‘I beg your pardon. Well, what next?’ said Michael, with an immense effort, sitting down again, and trying to look tranquil. One would almost have said that the worthy doctor’s eulogiums bored him.
‘I daresay you are right,’ said Roger. ‘Anyhow, if she finds a need for friends of that sort, to whom she can be a help, I am glad she has found out the Johnsons; for they can do with a few, “of the right sort,” as you say.’
‘I can’t tell you how much I liked her,’ said Dr. Rowntree, beaming contentedly. ‘There was only one thing that Mrs. Johnson said, that went a little against the grain with me.’
‘While you were settling about the Christmas-tree, I suppose?’ said Roger, politely.
‘That man from London, saving your presence, Michael, is staying at Thorsgarth now. He called with her one morning when she came to the Vicarage——’
‘Oh, come!’ said Roger, hastily, ‘Mrs. Johnson is well known to be a match-maker.’

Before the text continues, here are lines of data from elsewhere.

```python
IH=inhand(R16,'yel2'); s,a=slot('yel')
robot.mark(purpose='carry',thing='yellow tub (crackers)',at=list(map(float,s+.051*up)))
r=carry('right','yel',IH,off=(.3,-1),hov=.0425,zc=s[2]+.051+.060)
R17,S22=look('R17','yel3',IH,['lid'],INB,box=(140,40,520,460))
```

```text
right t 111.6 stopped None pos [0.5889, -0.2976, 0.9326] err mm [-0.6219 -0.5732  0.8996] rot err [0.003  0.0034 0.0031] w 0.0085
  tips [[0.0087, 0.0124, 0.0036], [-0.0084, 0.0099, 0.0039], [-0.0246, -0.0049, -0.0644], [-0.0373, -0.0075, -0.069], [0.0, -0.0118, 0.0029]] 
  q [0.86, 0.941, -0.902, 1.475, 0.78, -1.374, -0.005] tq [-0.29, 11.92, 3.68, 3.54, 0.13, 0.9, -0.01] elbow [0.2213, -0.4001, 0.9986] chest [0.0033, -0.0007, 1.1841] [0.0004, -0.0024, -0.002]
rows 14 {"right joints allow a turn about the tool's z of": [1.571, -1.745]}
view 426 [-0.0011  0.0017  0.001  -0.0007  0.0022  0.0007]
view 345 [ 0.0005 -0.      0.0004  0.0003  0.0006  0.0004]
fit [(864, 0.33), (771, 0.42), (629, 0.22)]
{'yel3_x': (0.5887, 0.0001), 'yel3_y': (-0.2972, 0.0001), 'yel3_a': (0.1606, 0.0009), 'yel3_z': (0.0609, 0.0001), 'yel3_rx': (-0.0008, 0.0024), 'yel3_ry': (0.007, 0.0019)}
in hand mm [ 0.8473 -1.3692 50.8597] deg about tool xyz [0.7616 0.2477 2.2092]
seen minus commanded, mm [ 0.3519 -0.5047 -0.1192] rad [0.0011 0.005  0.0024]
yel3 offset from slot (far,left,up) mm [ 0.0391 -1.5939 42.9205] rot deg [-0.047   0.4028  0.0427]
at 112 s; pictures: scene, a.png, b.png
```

‘Well,’ said the doctor, a little abashed, ‘we’ll hope that that idea is nothing but imagination, of course.’
‘It may be, or it may not be so,’ here observed Michael, joining in the conversation for the first time, and using his scourge upon himself out of sheer perversity of spirit. ‘But I should say if it is, imagination has got a better handle to lay hold of than it usually has, in Bradstane.’
‘Why—do you know anything? Have you heard anything?’ both the others inquired, turning upon him with greedy eagerness.
‘Nothing in the world,’ said Michael, coldly, ‘except what my own senses tell me. I met them all out riding this morning—Askam and Magdalen; Miss Askam and Gilbert. I immediately thought of that possibility, for some reason—and thought it a very likely one too.’